Both are very experienced with C kites. Hanging on to a kite for launch in high wind and blasting sand isn't all that easy a proposition particularly when the kite is near its upper wind limit. The time to experiment with new gear is not in such extreme conditions. Also, avoid "soft" leash attachment clips, for a good reason why click HERE

Another kiter had advised the rider not to attach his leash to the chicken loop but instead attach it to his Oh Shit handle and shift it over once well offshore. The rider was not that comfortable with this as he was used to suicide leash attachments on C kites through the chicken loop. NOTE: There are significant DIFFERENCES between flat kites and C kites, learn what they are by carefully reading the user manual, talking to other kiters and carefully building experience with the flat kite under controlled circumstances. Just because you are used to attaching your leash to the chickenloop or even the bypass leash attachment, doesn't necessarily mean this is a good place to attach to while near shore. In the current case, attaching to the Oh Shit handle until well offshore and then moving it to the chicken loop would have made more sense. What happens if a bridle breaks? Maybe something not all that different.
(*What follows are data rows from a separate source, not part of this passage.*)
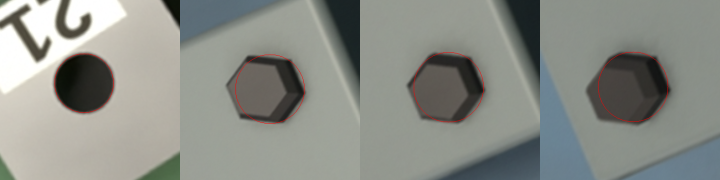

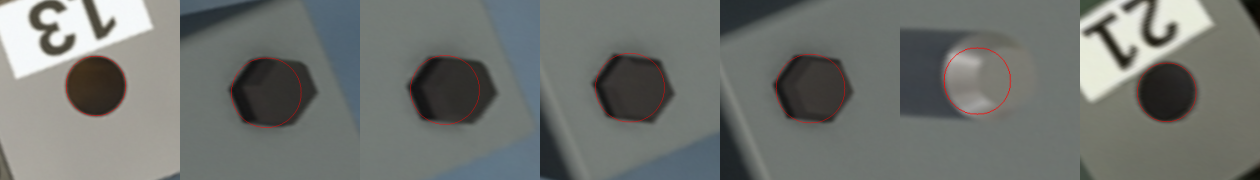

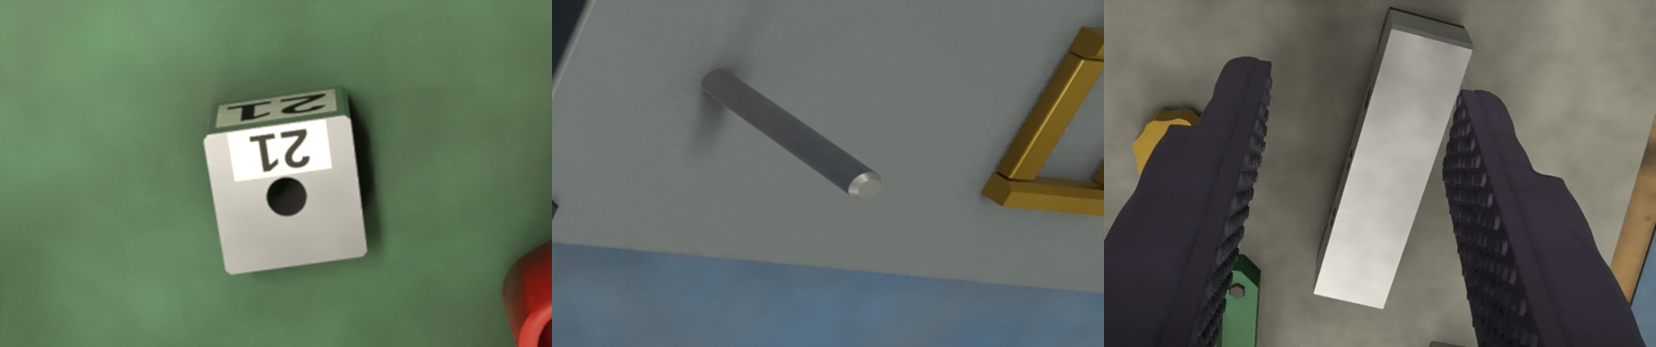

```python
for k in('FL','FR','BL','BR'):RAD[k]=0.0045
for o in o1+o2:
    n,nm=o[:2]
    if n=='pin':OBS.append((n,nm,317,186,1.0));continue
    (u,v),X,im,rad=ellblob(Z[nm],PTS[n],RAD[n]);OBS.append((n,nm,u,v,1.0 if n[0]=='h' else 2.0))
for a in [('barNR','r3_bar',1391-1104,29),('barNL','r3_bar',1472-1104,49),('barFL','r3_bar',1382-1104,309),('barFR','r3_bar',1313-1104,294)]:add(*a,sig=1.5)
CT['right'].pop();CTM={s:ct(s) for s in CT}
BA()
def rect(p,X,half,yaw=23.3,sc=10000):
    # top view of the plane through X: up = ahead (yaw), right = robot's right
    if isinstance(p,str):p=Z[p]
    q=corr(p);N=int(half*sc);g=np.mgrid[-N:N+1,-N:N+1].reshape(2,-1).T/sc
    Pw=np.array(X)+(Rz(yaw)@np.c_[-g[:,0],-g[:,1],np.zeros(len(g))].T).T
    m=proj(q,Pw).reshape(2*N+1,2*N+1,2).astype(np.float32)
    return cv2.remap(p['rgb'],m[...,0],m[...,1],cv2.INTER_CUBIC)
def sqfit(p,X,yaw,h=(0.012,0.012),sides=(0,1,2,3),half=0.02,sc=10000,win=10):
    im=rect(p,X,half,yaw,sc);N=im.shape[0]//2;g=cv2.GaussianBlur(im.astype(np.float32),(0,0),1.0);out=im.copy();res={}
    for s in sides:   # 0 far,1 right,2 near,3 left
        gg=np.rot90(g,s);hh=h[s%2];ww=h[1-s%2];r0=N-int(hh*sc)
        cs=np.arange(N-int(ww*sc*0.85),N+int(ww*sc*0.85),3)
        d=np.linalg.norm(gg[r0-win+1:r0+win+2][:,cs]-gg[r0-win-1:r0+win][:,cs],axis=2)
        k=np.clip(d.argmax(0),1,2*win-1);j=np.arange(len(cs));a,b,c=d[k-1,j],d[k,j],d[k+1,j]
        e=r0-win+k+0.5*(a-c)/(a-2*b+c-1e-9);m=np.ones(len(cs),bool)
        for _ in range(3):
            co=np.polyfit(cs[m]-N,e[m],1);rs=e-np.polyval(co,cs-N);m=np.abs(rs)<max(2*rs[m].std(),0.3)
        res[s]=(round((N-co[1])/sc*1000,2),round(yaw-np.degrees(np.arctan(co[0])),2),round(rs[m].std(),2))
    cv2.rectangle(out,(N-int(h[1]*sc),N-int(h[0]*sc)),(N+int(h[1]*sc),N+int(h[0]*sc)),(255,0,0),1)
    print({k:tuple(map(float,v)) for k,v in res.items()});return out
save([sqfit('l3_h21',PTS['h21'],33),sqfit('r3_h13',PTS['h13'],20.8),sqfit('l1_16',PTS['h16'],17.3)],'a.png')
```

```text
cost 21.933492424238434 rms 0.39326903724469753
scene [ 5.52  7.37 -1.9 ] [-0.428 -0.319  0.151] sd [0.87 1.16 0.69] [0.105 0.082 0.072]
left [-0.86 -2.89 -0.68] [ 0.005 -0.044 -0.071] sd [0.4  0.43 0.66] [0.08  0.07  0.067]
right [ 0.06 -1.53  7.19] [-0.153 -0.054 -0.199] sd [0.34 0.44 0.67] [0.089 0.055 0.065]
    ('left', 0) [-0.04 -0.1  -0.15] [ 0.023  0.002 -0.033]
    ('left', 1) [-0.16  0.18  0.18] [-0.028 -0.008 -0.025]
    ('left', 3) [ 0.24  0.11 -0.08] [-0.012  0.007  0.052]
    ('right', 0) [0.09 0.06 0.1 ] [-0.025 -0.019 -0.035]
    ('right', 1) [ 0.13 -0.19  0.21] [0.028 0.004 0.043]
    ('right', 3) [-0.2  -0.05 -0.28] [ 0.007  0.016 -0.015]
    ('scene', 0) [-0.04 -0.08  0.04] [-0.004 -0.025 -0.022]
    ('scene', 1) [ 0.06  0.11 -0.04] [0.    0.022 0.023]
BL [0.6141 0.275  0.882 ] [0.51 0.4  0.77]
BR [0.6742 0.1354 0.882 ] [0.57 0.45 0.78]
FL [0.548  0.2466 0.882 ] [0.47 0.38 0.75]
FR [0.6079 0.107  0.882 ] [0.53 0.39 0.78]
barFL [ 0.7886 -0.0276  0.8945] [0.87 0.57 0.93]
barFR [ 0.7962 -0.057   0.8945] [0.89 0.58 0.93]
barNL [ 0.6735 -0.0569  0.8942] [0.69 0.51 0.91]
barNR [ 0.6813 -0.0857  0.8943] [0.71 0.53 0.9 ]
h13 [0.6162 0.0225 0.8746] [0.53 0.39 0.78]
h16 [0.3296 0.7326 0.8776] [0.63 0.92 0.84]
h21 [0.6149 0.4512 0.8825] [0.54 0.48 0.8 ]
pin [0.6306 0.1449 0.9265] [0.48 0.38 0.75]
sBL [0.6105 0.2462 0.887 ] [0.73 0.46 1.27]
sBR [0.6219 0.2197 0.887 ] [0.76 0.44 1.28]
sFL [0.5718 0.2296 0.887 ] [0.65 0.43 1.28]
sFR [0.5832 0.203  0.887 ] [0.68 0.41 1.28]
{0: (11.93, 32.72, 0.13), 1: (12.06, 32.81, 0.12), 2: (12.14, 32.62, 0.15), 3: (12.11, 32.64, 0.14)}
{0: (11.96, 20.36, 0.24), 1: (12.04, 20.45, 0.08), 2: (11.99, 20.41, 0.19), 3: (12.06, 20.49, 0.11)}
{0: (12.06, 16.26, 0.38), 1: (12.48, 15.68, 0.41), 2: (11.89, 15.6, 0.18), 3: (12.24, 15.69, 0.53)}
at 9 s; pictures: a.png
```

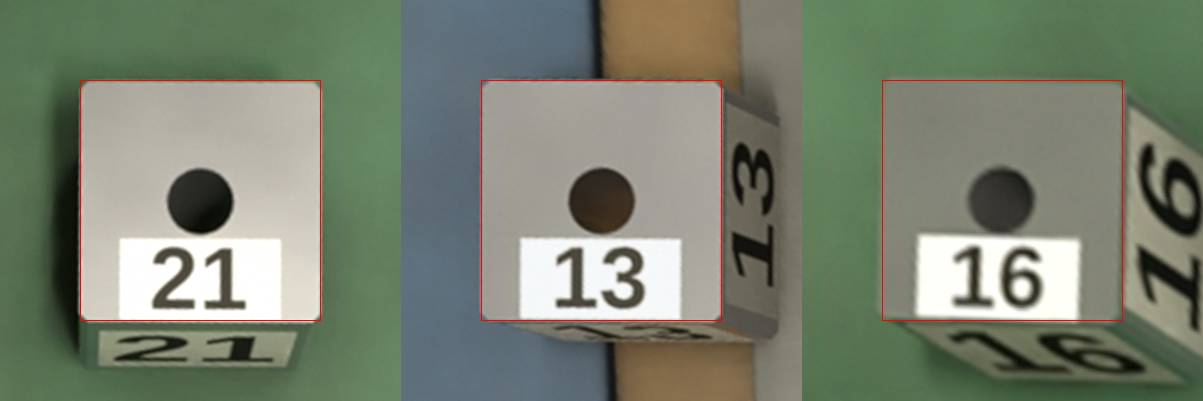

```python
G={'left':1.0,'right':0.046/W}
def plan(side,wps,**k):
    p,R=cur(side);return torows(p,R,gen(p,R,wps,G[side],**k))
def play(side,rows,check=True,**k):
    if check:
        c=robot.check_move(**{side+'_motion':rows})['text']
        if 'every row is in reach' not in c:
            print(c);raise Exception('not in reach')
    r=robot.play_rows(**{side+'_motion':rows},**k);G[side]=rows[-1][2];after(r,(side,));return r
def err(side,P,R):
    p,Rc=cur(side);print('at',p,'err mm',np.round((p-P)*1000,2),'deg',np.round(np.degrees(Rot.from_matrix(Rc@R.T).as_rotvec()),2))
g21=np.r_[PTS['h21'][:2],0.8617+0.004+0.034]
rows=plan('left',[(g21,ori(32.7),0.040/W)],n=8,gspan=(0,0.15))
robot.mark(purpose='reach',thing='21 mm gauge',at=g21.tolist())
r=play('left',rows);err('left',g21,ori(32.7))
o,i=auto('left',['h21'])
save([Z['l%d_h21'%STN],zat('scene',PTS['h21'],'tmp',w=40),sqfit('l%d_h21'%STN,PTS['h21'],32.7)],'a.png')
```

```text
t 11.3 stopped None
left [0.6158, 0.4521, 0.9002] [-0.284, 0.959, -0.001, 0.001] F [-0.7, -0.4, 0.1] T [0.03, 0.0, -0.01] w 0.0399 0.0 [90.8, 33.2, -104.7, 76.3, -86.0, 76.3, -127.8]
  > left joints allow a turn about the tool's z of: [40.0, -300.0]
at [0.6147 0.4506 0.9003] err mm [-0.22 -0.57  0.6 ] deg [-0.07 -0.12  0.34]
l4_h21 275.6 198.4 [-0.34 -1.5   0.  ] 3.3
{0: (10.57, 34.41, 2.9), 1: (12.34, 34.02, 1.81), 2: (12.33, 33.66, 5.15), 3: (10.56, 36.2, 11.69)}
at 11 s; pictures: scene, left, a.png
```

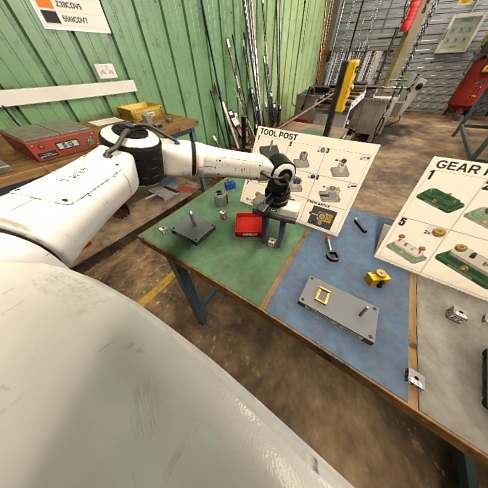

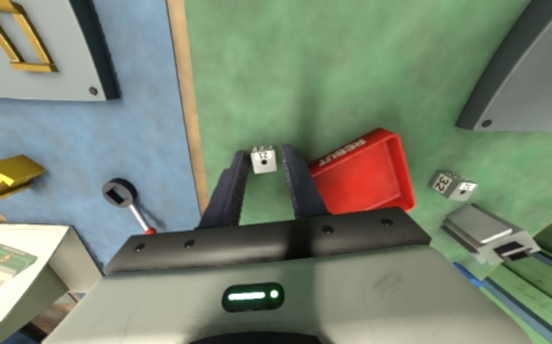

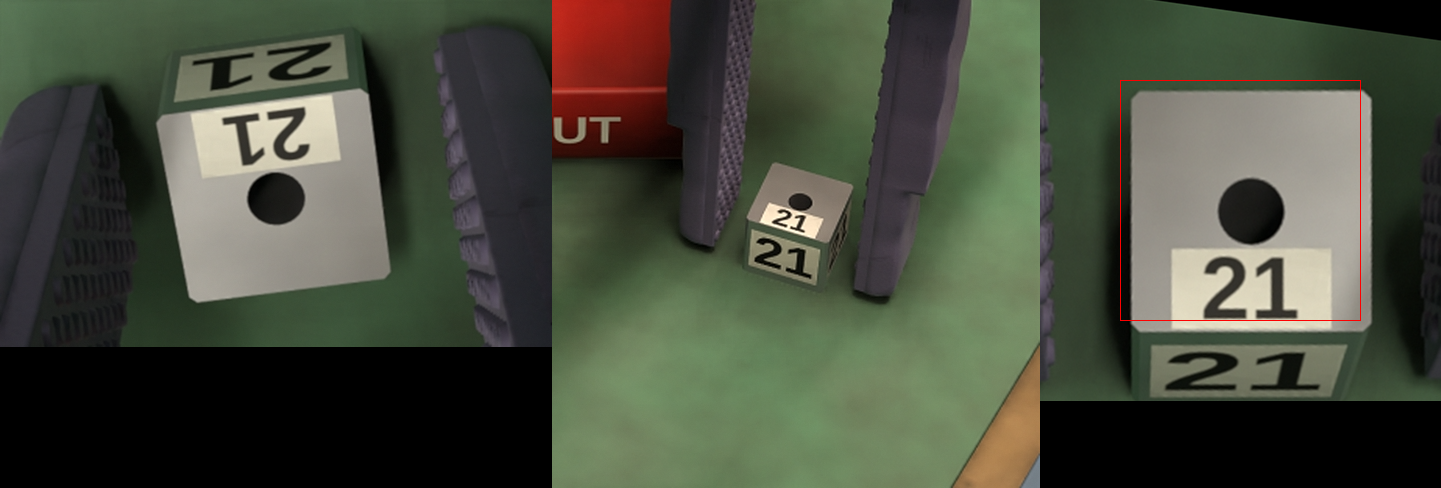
Make sure you know where your leash attachment quick release is and be familiar with activating it. Too many kiters ignore this simple step in self preservation along with even practicing totally depowering their kite. "I'll figure it out in the emergency," unlikely.

A stopper ball can simulate some of what happened in this accident. Don't engage stopper balls on flat kites nearshore or when you might potentially crash (i.e. before jumping).

Experienced guys don't need helmets or impact vests because ... ? Luck is great while it lasts but some basic safety gear may stretch your luck when you unexpectedly get dragged south at lightspeed someday. Overconfidence can be a killer not only in kiting but in many action sports. Flat kites may reduce kiting fatalities but the capacity to injure and kill is still there. Be careful out there.